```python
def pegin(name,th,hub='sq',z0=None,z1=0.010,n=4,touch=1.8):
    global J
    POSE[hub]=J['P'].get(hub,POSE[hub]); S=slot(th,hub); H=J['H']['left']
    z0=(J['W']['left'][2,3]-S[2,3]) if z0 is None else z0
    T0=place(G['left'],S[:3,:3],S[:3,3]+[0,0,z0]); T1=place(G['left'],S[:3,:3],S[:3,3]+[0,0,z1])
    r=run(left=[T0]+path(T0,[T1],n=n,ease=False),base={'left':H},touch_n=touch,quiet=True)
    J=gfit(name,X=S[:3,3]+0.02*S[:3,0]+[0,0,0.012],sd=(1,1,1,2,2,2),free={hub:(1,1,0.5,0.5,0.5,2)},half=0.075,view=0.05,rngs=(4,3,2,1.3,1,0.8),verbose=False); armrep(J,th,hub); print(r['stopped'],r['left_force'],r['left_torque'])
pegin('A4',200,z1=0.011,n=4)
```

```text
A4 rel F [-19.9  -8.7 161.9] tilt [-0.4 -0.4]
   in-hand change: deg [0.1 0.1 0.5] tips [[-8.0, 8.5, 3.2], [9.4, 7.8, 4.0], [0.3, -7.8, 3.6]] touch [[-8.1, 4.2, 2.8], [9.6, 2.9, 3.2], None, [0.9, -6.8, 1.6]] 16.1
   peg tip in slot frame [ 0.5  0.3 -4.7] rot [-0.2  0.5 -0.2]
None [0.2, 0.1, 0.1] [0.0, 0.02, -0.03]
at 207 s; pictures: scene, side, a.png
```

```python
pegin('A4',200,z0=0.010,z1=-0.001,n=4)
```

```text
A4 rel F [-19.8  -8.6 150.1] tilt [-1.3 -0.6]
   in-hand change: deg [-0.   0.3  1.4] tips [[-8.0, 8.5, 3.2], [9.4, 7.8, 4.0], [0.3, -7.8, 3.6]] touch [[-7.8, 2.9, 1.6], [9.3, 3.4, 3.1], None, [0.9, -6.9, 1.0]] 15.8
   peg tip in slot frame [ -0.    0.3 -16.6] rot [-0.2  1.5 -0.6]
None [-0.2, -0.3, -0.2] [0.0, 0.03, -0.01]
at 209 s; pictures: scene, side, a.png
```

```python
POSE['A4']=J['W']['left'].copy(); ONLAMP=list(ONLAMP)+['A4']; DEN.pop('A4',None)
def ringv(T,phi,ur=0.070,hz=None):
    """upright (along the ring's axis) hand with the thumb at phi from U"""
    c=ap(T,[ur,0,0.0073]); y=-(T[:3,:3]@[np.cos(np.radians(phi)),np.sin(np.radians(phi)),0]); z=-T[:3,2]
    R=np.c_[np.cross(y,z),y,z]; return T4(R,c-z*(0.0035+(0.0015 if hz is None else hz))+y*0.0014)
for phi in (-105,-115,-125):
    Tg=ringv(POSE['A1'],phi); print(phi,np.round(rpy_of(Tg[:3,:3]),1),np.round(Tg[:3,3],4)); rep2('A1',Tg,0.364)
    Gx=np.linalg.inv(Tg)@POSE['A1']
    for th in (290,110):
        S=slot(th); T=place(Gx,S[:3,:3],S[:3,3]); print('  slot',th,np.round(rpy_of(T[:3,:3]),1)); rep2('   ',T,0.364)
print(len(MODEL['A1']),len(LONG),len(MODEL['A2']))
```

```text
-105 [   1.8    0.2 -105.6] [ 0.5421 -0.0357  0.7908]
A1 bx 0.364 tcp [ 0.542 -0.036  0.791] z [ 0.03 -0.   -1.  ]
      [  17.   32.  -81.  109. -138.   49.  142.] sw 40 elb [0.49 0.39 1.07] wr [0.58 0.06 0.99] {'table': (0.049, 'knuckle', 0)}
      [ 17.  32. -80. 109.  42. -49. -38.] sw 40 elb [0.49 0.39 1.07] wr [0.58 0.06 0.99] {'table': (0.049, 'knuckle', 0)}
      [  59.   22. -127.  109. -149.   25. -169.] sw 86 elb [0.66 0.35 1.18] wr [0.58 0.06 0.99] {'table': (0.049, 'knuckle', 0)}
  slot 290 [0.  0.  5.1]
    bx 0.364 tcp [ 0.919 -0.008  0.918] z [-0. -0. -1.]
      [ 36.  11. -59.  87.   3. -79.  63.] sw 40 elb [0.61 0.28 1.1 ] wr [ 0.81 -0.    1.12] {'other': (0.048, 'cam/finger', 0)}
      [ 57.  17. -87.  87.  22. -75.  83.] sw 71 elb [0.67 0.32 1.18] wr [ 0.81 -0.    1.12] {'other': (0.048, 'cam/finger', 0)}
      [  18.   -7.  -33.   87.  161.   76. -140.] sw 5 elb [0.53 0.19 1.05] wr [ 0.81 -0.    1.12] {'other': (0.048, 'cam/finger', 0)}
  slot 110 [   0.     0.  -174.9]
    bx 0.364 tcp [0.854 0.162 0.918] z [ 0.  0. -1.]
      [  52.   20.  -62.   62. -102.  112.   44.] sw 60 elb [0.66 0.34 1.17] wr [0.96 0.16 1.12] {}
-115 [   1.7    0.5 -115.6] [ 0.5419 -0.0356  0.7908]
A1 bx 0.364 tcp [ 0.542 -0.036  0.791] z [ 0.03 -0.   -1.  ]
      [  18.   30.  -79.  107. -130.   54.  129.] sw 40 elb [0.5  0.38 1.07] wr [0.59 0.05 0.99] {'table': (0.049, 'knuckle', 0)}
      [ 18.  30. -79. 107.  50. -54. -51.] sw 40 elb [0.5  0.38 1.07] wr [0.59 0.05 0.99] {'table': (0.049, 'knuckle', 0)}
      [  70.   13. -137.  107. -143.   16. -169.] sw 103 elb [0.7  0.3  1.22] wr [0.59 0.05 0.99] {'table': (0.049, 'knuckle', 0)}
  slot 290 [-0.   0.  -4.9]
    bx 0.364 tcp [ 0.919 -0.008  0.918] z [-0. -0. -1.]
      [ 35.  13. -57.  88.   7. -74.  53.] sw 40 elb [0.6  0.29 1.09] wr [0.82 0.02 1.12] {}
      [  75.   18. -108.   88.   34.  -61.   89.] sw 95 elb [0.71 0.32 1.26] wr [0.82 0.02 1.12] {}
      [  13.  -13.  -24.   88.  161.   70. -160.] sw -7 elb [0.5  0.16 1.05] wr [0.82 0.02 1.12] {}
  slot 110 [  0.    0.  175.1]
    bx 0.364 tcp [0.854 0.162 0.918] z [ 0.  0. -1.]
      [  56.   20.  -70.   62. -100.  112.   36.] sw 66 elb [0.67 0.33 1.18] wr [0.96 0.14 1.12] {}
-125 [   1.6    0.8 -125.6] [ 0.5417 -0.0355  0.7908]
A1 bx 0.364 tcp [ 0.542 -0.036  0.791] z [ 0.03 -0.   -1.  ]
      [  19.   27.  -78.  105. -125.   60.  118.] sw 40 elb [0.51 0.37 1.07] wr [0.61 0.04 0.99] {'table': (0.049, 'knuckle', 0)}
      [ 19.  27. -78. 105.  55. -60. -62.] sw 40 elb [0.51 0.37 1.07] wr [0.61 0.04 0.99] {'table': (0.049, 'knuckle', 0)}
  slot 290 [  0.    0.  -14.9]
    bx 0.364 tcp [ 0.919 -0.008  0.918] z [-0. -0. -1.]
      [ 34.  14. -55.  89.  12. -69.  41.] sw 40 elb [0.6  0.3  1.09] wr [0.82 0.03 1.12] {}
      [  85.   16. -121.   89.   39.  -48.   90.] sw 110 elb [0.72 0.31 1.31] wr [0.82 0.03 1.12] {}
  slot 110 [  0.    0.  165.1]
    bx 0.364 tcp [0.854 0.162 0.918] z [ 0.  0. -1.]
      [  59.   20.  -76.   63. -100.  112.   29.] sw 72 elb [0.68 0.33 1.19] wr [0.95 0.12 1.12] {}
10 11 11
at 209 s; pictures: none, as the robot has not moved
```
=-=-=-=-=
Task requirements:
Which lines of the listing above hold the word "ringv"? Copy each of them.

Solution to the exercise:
def ringv(T,phi,ur=0.070,hz=None):
    Tg=ringv(POSE['A1'],phi); print(phi,np.round(rpy_of(Tg[:3,:3]),1),np.round(Tg[:3,3],4)); rep2('A1',Tg,0.364)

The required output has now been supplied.